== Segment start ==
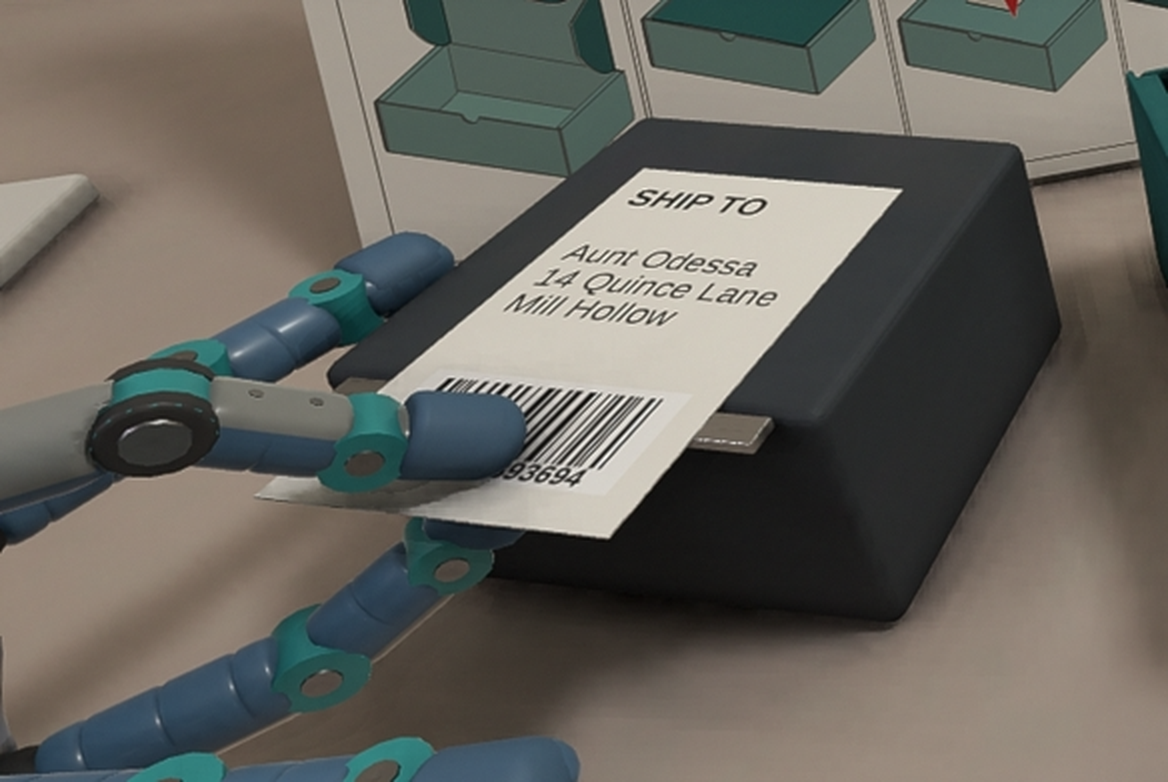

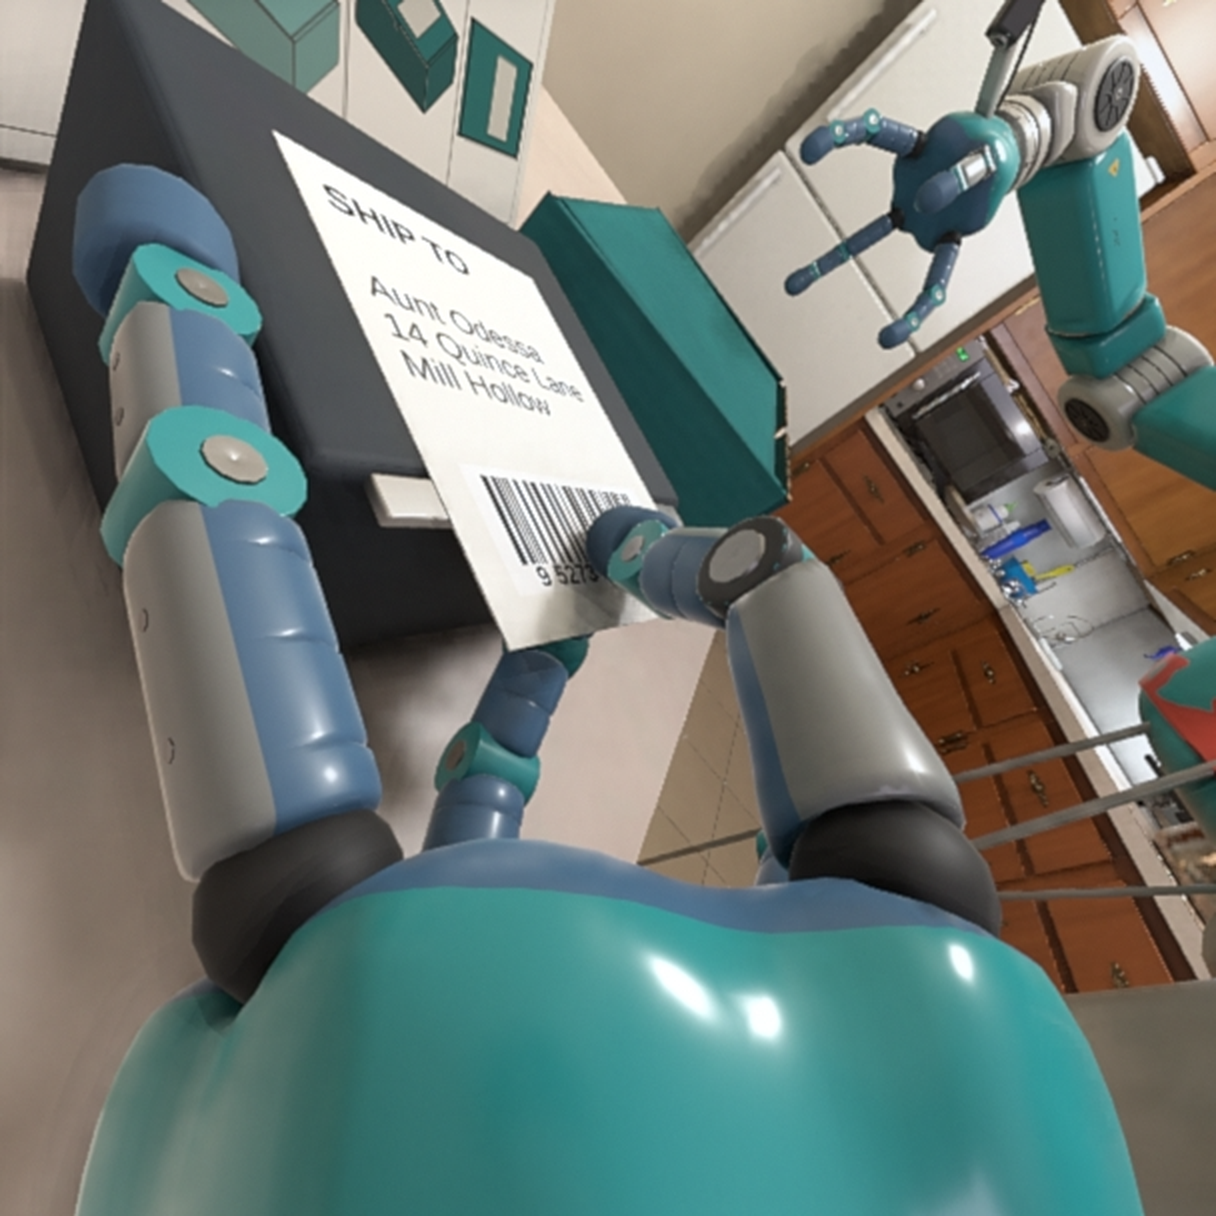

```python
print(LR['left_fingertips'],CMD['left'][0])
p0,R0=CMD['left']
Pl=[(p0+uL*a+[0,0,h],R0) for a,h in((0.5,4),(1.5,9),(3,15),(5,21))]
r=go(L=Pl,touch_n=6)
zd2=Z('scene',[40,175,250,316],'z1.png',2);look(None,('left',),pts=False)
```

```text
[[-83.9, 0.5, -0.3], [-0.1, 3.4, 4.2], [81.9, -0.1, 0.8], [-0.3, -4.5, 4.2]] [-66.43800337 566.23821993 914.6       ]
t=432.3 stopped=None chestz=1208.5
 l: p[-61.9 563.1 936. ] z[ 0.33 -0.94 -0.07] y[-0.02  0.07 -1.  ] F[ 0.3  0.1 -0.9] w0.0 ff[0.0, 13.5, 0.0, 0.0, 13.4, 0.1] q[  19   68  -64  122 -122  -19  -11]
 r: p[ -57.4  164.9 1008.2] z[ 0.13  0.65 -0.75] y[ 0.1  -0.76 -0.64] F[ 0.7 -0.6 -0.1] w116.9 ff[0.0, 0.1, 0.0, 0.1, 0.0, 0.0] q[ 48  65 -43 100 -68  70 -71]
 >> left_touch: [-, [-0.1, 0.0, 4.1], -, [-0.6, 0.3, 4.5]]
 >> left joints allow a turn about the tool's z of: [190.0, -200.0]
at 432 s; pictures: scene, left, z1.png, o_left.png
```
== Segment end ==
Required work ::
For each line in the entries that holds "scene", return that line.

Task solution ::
zd2=Z('scene',[40,175,250,316],'z1.png',2);look(None,('left',),pts=False)
at 432 s; pictures: scene, left, z1.png, o_left.png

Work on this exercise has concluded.